The Film Museum has relocated various times before settling to the current building in the Old Town. It was once in the rooms of ”Riga Video Centre”, the ”Latvian State Archive of Audiovisual Documents”, the ”Riga Film Studio” and the former ”Museum of Illegal Press” on Krāslavas Street.

On a regular basis the museum organizes mini exhibitions, lectures, events and movie screenings.

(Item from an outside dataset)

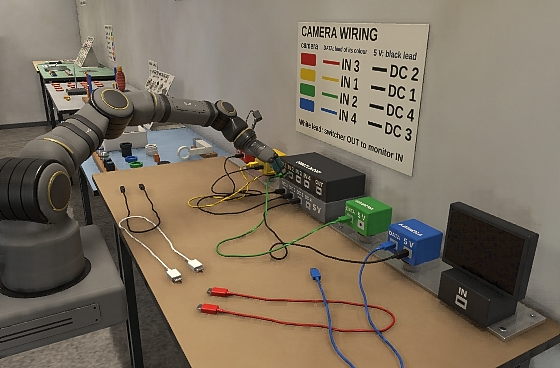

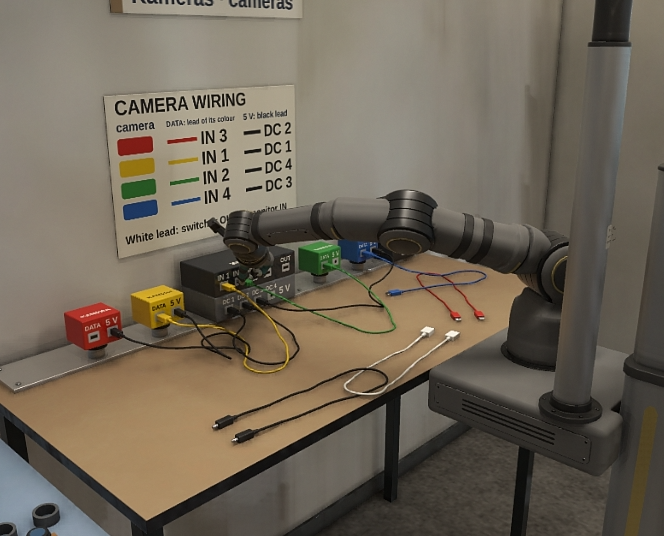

It offers guided tours, lessons and creative workshops for both – film connoisseurs and those who only start to learn about film history.

== Permanent exhibition ==
As of August 2025 the permanent exhibition rooms are closed for renovation and an additional modern building is being built that in the future will house a new expanded and interactive exhibition about filmmaking and history of Latvian cinema.

== Creating Worlds. Latvian Production Designers and Film Artists ==
The current exhibition presents the diverse work of film artists, set designers, costume designers and makeup artists over a period of more than a hundred years, using materials from the Latvian Film Museum's collection – sketches, costumes, photographs, various objects and diverse visual material, also obtained from artists' private collections and film studios.

==Educational Programs in the Riga Film Museum==
At the museum, you can sign up for educational activities such as "What is cinema?" The lesson starts with a visual journey through the history of cinema, exploring the origins of how the image was set in motion. The world’s first films are screened and an insight into the types and genres of cinema is given. Also you can try your hand at animation for the first time in workshop "Origins of Moving Pictures" where you can both see the first animation devices and try stop motion animation with modern equipment.